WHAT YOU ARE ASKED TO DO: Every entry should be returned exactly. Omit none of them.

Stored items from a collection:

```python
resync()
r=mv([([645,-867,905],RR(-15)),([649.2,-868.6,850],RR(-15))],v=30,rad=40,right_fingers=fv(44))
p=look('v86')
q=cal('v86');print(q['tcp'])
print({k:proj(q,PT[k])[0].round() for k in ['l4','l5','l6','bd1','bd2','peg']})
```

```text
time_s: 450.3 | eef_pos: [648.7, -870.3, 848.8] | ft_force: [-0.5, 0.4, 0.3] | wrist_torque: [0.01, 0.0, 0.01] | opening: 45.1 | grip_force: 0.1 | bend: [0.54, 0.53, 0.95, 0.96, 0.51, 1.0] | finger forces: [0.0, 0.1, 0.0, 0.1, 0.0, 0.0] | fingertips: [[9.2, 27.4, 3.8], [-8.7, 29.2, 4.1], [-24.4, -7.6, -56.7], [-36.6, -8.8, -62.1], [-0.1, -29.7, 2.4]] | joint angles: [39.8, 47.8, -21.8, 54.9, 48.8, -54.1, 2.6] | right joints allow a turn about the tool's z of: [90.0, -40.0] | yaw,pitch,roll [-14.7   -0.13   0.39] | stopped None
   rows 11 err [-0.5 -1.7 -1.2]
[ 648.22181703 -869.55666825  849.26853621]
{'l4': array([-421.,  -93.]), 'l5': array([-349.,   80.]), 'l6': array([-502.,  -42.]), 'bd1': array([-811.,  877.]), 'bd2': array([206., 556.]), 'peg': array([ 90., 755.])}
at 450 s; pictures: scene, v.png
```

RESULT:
```python
resync()
r=mv([([645,-867,905],RR(-15)),([649.2,-868.6,850],RR(-15))],v=30,rad=40,right_fingers=fv(44))
p=look('v86')
q=cal('v86');print(q['tcp'])
print({k:proj(q,PT[k])[0].round() for k in ['l4','l5','l6','bd1','bd2','peg']})
```

```text
time_s: 450.3 | eef_pos: [648.7, -870.3, 848.8] | ft_force: [-0.5, 0.4, 0.3] | wrist_torque: [0.01, 0.0, 0.01] | opening: 45.1 | grip_force: 0.1 | bend: [0.54, 0.53, 0.95, 0.96, 0.51, 1.0] | finger forces: [0.0, 0.1, 0.0, 0.1, 0.0, 0.0] | fingertips: [[9.2, 27.4, 3.8], [-8.7, 29.2, 4.1], [-24.4, -7.6, -56.7], [-36.6, -8.8, -62.1], [-0.1, -29.7, 2.4]] | joint angles: [39.8, 47.8, -21.8, 54.9, 48.8, -54.1, 2.6] | right joints allow a turn about the tool's z of: [90.0, -40.0] | yaw,pitch,roll [-14.7   -0.13   0.39] | stopped None
   rows 11 err [-0.5 -1.7 -1.2]
[ 648.22181703 -869.55666825  849.26853621]
{'l4': array([-421.,  -93.]), 'l5': array([-349.,   80.]), 'l6': array([-502.,  -42.]), 'bd1': array([-811.,  877.]), 'bd2': array([206., 556.]), 'peg': array([ 90., 755.])}
at 450 s; pictures: scene, v.png
```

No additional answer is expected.